Question

t^6-1= help pkease

Answer 1

Trying to factor it?

Answer 2

yes @whpalmer4

Answer 3

Well, do recall that when we multiply polynomials, the final term always is just the product of the final terms in the polynomials?

For example:
\[(x+a)(x+b) = x^2+ ax + bx + ab\]
That means our factors must have final terms that are factors of -1, right?

Answer 4

Also, you should be looking at that and thinking "difference of squares!" because you can easily take the square root of both \(t^6\) and \(1)...

Answer 5

sorry, \(t^6\) and \(1\)...

Answer 6

So, two routes that we can go here (at least):

1) difference of squares
2) unraveling the factors by the rational root theorem

Which do you want to do?
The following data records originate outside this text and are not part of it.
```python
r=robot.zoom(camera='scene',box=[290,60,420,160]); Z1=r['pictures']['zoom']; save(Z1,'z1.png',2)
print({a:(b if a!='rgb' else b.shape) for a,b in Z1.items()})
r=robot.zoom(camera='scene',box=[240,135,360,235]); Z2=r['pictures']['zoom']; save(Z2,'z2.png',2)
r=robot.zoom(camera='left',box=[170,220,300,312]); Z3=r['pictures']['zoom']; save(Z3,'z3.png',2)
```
Both is a perfectly acceptable response!

Answer 7

difference of squares

Answer 8

Okay, what squared gives us \(t^6\)?

Answer 9

\[\sqrt{t^6} =\]

Answer 10

t^3

Answer 11

got it

Answer 12

Right, so if we express \(t^6-1 = (t^3)^2-1\) as a product of two binomials, what are they?

Answer 13

Now you can factor each of those again as a sum or difference of cubes...

Answer 14

\[(t+1)(t ^2-t+1)(t-1)(t^2+t+1)\]

Answer 15

You got it!

Answer 16

thank you i got 3 more problems if u cxan help me

Answer 17

by the RRT, we know that any factors must have +1 or -1, so we test them out to see if they give us 0:

\[(1)^6-1 = 0\]\[(-1)^6-1=0\]So both of those are roots, which means we have factors of \((t-1)(t+1)\) which we can divide out and then hopefully recognize that we can factor the remaining part...

Answer 18

let's see the first one

Answer 19

c^2-4c+4

Answer 20

wait wrong one
t^2-24+144

Answer 21

\[t^2-24t+144\]First quick check to make when factoring a trinomial like this: is it a perfect square? Take the coefficient of \(t\), divide by 2, square the result. If that equals the 3rd term, it's a perfect square.